Cela signifie qu'une pièce en céramique peut respecter la loi actuelle et libérer quand même des quantités de plomb ou de cadmium que la science moderne de la santé considérerait inadaptées à une utilisation quotidienne régulière.
Pourquoi formuler à partir de matières premières change tout
C'est précisément pour cette raison que je formule chaque émail de Clay & Tao à partir de matières premières — et que la formation que j'ai reçue avec Joëlle et Eric Swanet est si déterminante dans ce contexte. Un émail, c'est du verre. Lorsque la formule chimique est instable, le verre va se détériorer progressivement avec le temps — même s'il paraît solide à la sortie du four. À chaque utilisation, chaque contact avec un aliment acide, chaque cycle thermique, la surface se dégrade un peu davantage. La migration ne se produit pas d'un coup : elle s'accumule, lentement et invisiblement, au fil des mois et des années d'utilisation quotidienne.
Comprendre réellement la chimie des émaux — les interactions entre les oxydes, les proportions qui créent la stabilité, le comportement d'une formule à la cuisson — permet de formuler un émail dont la structure est suffisamment robuste pour qu'aucun élément ne migre, quels que soient les composants présents dans la composition. L'objectif n'est pas d'éviter certains éléments. C'est de s'assurer que le verre formé dans le four est complètement fermé, et qu'il le reste pendant toute la durée de vie de la pièce.
Chaque émail de Clay & Tao est testé de manière indépendante pour 27 éléments. Non pas pour vérifier que la migration reste dans les limites légales — mais pour confirmer qu'il n'y en a aucune.
Plomb · Cadmium · Mercure · Arsenic · Antimoine · Baryum · Béryllium · Bismuth · Bore · Chrome · Cobalt · Cuivre · Nickel · Zinc · Étain · Aluminium · Fer · Manganèse · Molybdène · Sélénium · Strontium · Vanadium · Titane · Thallium · Uranium · Argent · Or · Lithium · Rubidium · Césium
Ce que cela signifie concrètement
Si vous utilisez de la céramique artisanale régulièrement — pour votre café du matin, pour cuisiner, pour vos repas quotidiens — il est raisonnable de vouloir savoir ce qui a été testé et ce qui ne l'a pas été. Quelques questions pertinentes à poser :
L'émail a-t-il été testé par un laboratoire indépendant ?

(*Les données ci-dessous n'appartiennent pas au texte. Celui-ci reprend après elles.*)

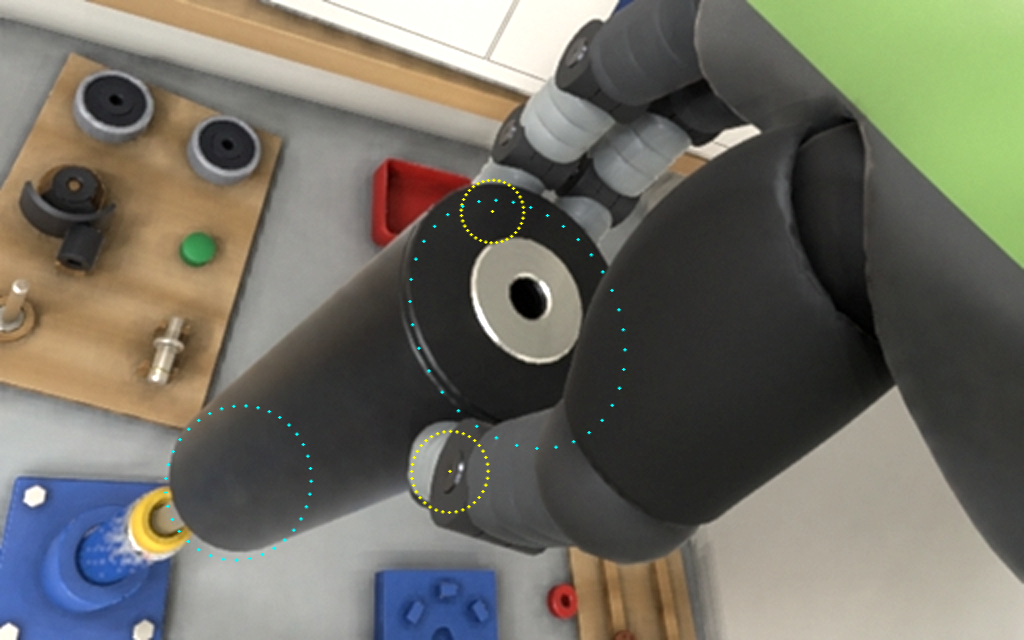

Combien d'éléments ont été testés ?
Les résultats indiquent-ils zéro migration, ou simplement le respect des limites légales ?
Le céramiste connaît-il la composition de ses émaux ?

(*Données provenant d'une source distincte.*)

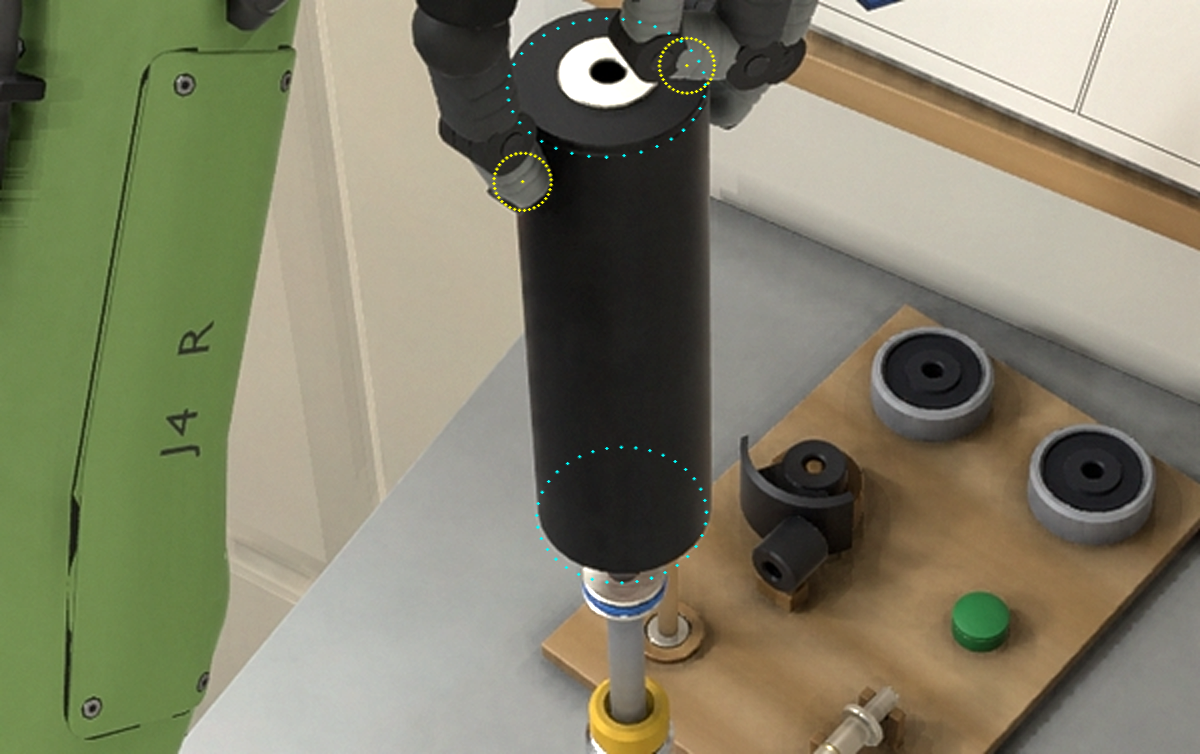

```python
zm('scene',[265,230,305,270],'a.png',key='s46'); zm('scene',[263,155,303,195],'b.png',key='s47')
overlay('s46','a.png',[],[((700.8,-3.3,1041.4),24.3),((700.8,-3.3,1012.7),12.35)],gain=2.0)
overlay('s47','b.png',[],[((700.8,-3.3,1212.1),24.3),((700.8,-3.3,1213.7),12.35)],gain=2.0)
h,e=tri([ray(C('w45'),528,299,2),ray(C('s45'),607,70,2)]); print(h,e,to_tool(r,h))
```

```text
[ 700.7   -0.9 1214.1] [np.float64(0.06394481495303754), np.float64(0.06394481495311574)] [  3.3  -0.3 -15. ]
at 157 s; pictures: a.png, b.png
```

Ce ne sont pas des questions alarmistes. Ce sont les questions qu'un consommateur attentif pourrait raisonnablement poser sur tout matériau en contact régulier avec les aliments.
Sources
Commission européenne — Révision des règles de l'UE sur les matériaux en contact avec les denrées alimentaires (céramiques et vitreux) food.ec.europa.eu/food-safety/chemical-safety/food-contact-materials/revision-eu-rules_en
EUR-Lex — Résumé de la directive 84/500/CEE relative aux objets céramiques en contact avec les denrées alimentaires eur-lex.europa.eu/FR/legal-content/summary/ceramic-objects-in-contact-with-foodstuffs.html
Parlement européen — Question parlementaire E-10-2025-000380 sur le plomb et le cadmium dans la céramique, le verre et la vaisselle émaillée (2025) europarl.europa.eu/doceo/document/E-10-2025-000380_EN.html
Institut fédéral allemand d'évaluation des risques (BfR) — Avis n° 043/2020 : Vaisselle en céramique — le BfR recommande une réduction du relargage de plomb et de cadmium bfr.bund.de/cm/349/ceramic-crockery-bfr-recommends-lower-release-of-lead-and-cadmium.pdf
Institut fédéral allemand d'évaluation des risques (BfR) — Avis n° 023/2005 : Plomb et cadmium dans la céramique bfr.bund.de/cm/349/lead_and_cadmium_from_ceramics.pdf
Union Benelux — Bulletin officiel 2024/2 : Décision relative aux limites de migration du plomb et du cadmium dans les objets céramiques en contact avec les denrées alimentaires benelux.int/wp-content/uploads/2024/12/Bulletin-2024-2-FR.pdf
Office fédéral de la sécurité alimentaire et des affaires vétérinaires (OSAV) — Vaisselle et ustensiles de cuisine blv.admin.ch/blv/fr/home/gebrauchsgegenstaende/materialien-in-kontakt-mit-lebensmitteln/geschirr-und-kuechenutensilien.html
Les émaux de Clay & Tao sont testés par un laboratoire indépendant pour 27 éléments. Les résultats sont disponibles sur demande.